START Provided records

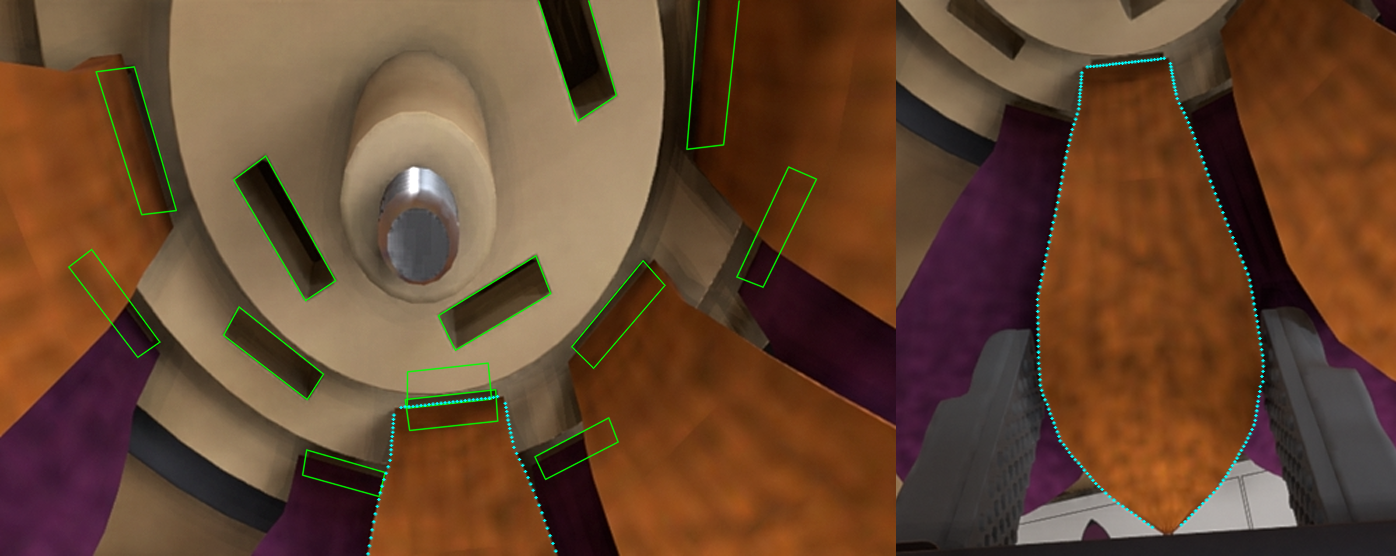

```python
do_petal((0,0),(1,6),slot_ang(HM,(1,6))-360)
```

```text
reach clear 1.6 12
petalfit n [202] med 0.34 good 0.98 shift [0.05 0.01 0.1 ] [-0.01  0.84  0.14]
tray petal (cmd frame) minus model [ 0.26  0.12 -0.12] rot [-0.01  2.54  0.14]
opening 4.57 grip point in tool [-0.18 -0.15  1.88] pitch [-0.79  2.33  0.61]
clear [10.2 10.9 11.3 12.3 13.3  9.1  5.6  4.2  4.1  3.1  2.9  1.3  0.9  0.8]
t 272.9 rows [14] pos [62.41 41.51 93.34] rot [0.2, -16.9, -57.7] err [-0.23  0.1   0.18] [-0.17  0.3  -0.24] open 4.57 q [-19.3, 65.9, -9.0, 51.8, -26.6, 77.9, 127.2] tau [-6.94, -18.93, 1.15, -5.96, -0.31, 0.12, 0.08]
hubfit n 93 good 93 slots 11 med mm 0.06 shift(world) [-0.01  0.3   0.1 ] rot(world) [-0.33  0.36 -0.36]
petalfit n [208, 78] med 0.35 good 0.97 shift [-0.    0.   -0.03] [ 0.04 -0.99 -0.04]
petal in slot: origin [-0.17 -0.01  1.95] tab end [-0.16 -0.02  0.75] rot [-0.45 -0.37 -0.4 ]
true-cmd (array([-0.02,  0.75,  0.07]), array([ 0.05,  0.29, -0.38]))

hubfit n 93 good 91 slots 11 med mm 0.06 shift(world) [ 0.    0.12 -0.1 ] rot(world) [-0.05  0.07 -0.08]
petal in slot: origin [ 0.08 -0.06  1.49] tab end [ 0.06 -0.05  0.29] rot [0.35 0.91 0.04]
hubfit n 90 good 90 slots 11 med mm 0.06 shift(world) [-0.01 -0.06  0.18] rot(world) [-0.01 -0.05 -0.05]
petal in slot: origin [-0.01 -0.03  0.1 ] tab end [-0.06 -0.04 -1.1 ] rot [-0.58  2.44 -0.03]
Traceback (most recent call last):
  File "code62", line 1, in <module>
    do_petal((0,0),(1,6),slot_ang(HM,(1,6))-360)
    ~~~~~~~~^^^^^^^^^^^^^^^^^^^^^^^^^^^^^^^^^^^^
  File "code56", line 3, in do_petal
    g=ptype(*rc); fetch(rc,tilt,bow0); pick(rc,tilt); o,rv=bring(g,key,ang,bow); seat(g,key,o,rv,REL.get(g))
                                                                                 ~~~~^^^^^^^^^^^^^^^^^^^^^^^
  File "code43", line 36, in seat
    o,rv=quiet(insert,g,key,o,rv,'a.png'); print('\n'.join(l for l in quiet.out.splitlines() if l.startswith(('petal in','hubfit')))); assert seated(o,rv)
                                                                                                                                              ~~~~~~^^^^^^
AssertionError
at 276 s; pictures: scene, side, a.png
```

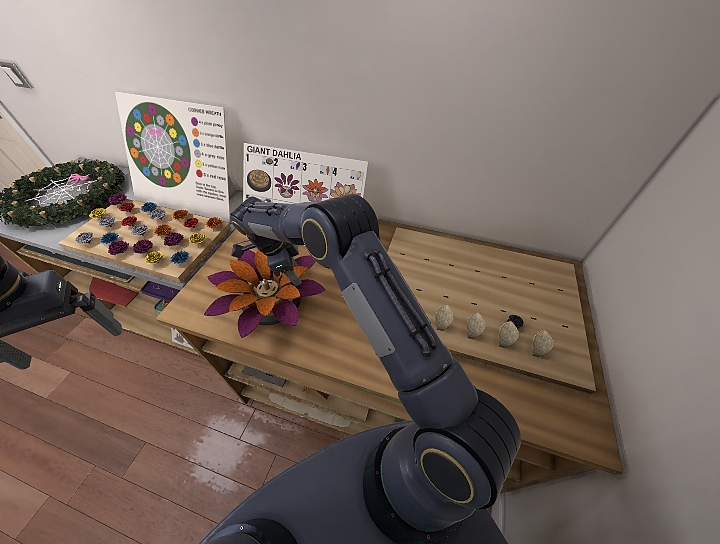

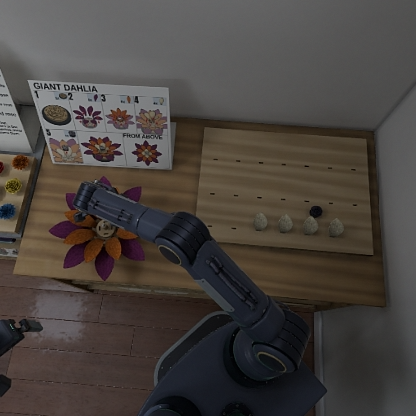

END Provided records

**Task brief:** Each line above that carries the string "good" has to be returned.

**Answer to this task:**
petalfit n [202] med 0.34 good 0.98 shift [0.05 0.01 0.1 ] [-0.01  0.84  0.14]
hubfit n 93 good 93 slots 11 med mm 0.06 shift(world) [-0.01  0.3   0.1 ] rot(world) [-0.33  0.36 -0.36]
petalfit n [208, 78] med 0.35 good 0.97 shift [-0.    0.   -0.03] [ 0.04 -0.99 -0.04]
hubfit n 93 good 91 slots 11 med mm 0.06 shift(world) [ 0.    0.12 -0.1 ] rot(world) [-0.05  0.07 -0.08]
hubfit n 90 good 90 slots 11 med mm 0.06 shift(world) [-0.01 -0.06  0.18] rot(world) [-0.01 -0.05 -0.05]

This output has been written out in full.